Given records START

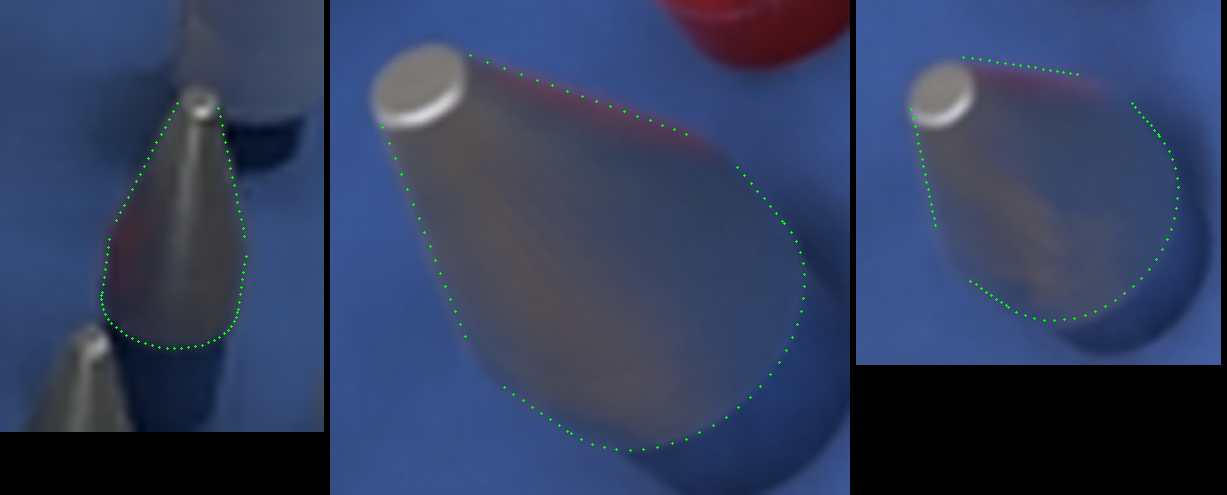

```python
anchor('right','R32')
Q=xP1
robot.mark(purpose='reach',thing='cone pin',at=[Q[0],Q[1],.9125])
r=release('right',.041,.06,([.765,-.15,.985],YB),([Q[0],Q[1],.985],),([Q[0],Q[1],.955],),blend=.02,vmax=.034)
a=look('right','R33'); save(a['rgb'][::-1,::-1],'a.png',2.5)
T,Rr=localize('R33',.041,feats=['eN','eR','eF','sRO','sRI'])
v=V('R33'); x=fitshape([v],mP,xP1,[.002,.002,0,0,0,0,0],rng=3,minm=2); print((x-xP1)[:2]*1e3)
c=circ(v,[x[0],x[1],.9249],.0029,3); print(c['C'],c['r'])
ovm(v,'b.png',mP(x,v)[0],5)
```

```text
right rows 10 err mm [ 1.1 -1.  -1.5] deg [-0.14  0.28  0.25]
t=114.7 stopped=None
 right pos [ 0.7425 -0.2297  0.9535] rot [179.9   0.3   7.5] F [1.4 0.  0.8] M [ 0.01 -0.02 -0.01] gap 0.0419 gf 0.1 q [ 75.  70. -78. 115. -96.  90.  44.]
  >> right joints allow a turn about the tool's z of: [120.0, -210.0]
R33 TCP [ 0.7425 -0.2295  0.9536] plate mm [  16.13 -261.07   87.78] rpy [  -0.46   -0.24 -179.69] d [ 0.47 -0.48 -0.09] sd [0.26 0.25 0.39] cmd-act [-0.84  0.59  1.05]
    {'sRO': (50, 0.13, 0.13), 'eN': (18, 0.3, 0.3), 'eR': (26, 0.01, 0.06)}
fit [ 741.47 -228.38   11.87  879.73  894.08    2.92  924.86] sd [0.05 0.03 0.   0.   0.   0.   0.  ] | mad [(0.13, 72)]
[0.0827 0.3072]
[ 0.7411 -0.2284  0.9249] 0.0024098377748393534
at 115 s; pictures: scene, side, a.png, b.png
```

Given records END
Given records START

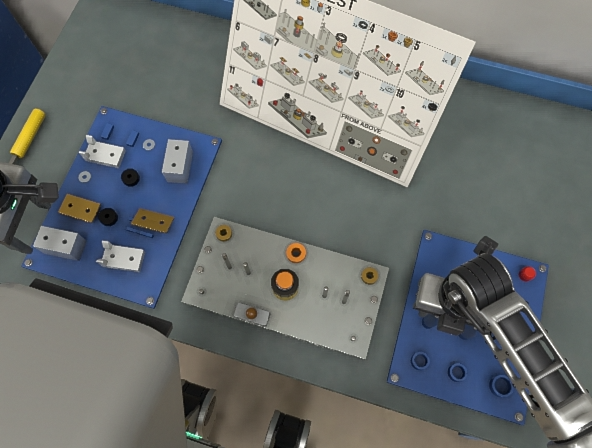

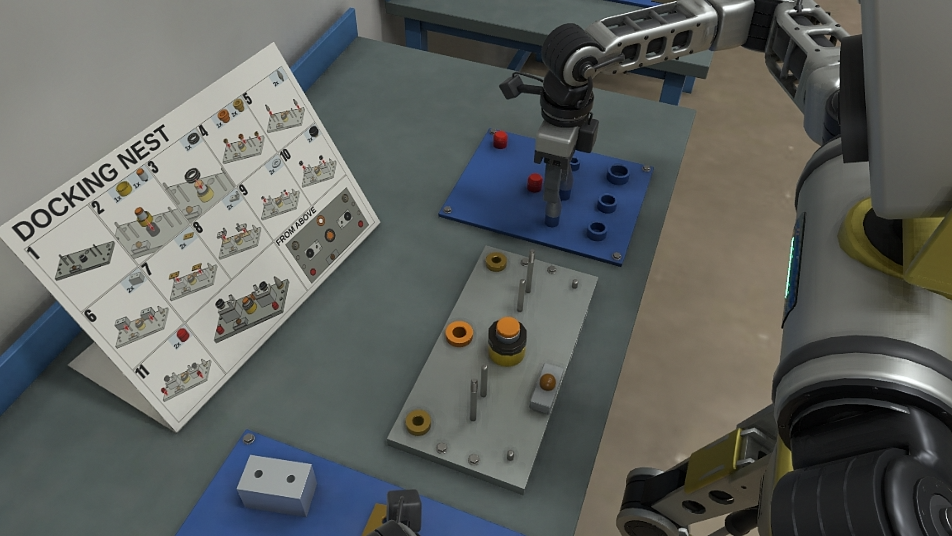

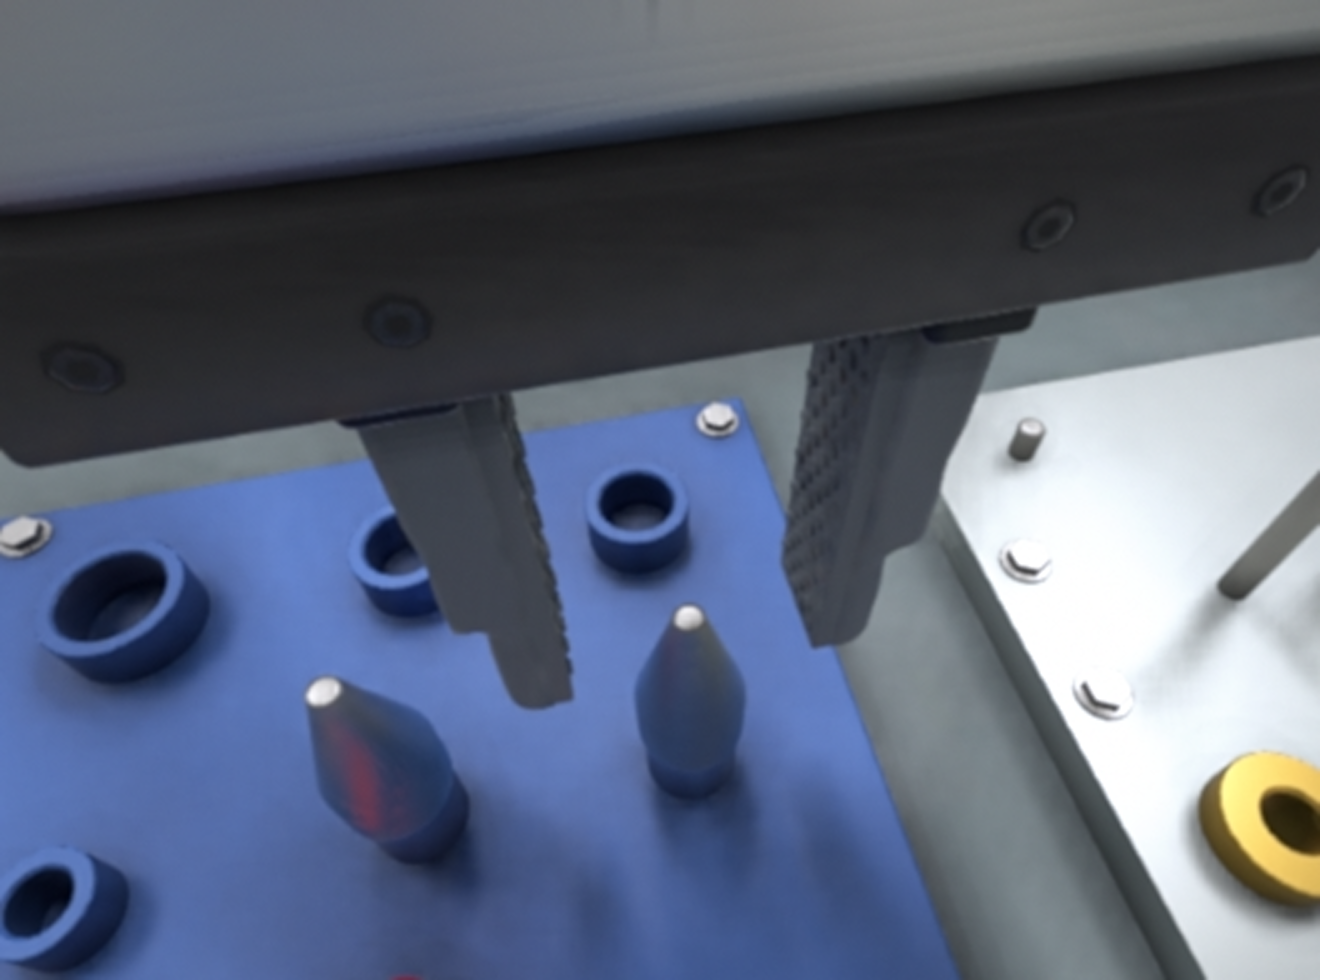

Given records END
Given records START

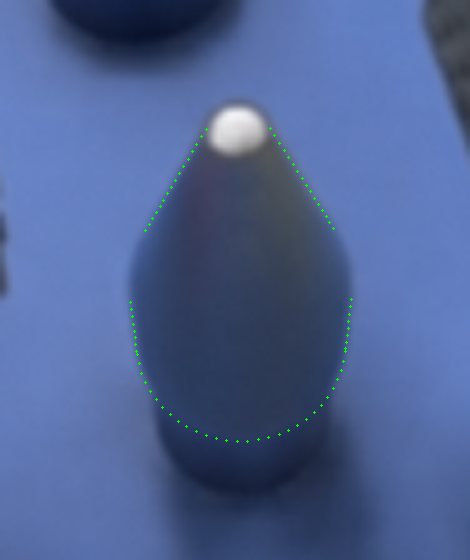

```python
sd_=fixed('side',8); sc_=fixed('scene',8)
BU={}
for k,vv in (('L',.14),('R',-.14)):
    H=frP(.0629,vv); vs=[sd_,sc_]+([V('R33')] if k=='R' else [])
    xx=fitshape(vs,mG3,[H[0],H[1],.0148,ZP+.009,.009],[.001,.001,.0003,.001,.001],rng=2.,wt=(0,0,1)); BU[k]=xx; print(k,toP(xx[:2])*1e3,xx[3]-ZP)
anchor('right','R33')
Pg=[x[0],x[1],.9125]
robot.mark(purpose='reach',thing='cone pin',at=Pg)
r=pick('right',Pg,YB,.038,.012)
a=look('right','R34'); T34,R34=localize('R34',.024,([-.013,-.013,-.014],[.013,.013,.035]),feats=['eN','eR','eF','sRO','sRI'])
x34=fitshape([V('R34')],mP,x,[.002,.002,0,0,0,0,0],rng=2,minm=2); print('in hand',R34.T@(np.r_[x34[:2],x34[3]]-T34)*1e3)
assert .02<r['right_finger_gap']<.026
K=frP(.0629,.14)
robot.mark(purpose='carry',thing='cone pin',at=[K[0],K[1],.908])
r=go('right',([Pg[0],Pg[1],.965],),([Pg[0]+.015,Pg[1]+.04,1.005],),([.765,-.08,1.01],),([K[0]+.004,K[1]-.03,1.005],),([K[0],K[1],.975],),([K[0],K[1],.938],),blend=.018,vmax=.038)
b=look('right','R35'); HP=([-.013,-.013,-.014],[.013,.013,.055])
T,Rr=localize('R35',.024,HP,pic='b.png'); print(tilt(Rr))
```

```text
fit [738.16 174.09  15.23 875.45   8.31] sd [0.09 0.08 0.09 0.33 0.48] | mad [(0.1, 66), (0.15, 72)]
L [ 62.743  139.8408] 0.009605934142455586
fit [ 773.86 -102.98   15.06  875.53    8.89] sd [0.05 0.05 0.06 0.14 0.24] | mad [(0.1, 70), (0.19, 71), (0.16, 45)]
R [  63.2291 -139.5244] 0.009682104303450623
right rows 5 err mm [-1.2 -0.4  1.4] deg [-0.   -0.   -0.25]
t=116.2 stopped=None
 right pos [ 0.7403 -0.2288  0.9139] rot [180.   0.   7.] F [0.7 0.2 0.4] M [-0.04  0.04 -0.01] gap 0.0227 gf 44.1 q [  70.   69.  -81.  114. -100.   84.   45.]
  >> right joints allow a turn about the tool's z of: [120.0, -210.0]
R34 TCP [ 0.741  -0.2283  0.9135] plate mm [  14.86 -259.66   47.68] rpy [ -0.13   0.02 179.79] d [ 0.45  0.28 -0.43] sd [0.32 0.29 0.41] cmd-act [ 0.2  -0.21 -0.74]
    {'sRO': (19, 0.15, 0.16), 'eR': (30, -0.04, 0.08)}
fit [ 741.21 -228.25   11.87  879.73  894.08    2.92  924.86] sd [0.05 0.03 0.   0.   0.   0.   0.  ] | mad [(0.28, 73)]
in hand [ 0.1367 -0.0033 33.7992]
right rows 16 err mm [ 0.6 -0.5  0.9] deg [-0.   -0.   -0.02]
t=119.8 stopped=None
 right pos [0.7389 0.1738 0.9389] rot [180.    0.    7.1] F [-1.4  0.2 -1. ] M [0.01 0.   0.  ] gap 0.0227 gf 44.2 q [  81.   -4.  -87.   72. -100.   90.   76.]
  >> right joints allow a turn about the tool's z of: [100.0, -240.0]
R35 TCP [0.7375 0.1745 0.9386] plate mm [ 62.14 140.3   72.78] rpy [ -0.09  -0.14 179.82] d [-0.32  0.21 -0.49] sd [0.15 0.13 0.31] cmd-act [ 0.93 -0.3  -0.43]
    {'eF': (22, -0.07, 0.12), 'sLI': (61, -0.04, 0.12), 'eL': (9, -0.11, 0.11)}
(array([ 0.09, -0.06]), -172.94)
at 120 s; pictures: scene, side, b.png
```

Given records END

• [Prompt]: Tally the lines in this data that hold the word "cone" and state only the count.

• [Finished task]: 3